Georgia Highlands College is hosting a reception to demonstrate its 3-D printer on Dec. 5 — a piece of new technology the college will make available to the community for free. The reception will last from 5-7 p.m. and will take place on the Floyd County campus library.

The three-dimensional printer, which costs almost $3,000, will assist students in several fields with their studies.

“For example, nursing students can create their own models for anatomy class, and take them home to study,” said Elijah Scott, director of libraries for Highlands, in the release. “Art students can see what their sculpture might look like. Chemistry students can create atoms and molecule structures, and astronomy students might create solar systems. The 3-D representation will enhance both interest and learning. And students will have a great time bringing their ideas to life.”

The printer makes objects from user-designed programs or from existing software.

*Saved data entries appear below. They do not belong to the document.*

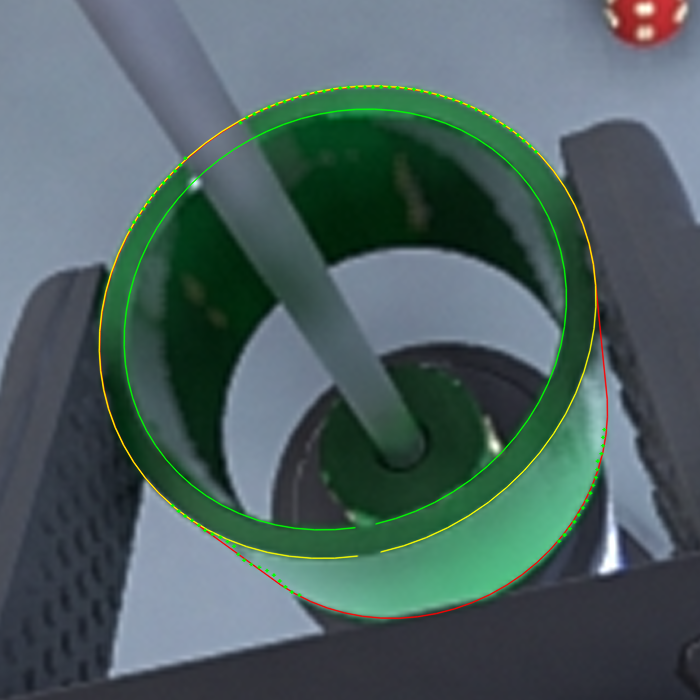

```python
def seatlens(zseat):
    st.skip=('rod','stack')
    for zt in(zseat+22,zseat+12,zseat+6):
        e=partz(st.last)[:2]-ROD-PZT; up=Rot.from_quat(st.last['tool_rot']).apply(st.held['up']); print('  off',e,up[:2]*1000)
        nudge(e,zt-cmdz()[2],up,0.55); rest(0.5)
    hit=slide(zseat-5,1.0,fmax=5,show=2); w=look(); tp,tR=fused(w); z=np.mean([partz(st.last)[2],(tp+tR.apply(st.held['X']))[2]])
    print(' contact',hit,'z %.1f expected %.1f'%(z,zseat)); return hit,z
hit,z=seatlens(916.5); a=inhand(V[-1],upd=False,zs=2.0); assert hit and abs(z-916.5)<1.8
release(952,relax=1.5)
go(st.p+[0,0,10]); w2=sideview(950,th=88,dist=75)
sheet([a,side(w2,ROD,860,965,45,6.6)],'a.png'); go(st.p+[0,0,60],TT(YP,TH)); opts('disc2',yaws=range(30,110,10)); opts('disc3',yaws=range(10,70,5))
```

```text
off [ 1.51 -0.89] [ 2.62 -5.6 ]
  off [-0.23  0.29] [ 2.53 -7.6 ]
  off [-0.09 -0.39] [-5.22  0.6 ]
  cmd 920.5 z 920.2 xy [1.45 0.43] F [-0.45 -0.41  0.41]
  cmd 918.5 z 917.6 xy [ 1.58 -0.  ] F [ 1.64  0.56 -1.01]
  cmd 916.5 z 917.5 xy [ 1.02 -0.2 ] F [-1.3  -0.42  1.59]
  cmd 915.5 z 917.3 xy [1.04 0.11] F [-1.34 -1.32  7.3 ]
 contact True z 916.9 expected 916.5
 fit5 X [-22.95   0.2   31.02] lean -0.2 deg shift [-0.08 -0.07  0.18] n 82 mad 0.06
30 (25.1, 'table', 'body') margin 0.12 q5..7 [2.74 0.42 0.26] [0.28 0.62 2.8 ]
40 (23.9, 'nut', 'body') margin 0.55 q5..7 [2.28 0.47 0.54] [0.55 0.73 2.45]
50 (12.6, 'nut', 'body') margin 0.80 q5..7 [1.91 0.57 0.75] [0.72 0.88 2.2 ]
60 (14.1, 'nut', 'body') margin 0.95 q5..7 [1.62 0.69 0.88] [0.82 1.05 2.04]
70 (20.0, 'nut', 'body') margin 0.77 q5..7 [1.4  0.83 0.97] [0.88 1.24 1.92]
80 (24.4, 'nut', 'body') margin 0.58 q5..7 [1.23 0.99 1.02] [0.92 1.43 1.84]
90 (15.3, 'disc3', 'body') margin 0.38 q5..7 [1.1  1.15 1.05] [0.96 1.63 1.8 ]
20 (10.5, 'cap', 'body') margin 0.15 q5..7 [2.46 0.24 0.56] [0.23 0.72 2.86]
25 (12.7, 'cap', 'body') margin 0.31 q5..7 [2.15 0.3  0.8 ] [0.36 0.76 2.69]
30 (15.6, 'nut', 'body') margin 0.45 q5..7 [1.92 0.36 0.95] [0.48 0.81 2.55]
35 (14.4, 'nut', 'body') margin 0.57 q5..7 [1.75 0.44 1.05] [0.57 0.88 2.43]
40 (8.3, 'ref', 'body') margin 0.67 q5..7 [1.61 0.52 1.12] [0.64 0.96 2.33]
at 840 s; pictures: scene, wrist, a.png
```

It can print lemon juicers, cable clamps, pencil holders and jewelry, among other items.

Scott first saw the marketing and educational potential of the printer early this year when he saw one at the Confluence Conference hosted by the Greater Rome Chamber of Commerce.

Doug Ingenthron, president and general manager of Brugg Wire Rope, LLC, recently presented GHC interim president Renva Watterson a $1,500 check to help with the printer’s purchase.

“This is a really wonderful opportunity for our college community to have access to such a revolutionary piece of equipment,” Watterson said. “We are really grateful to the people at Brugg for supplying such a nice piece of equipment.”

Brugg Wire Rope will use the printer for prototype products which otherwise would take months and thousands of dollars to make through outside vendors.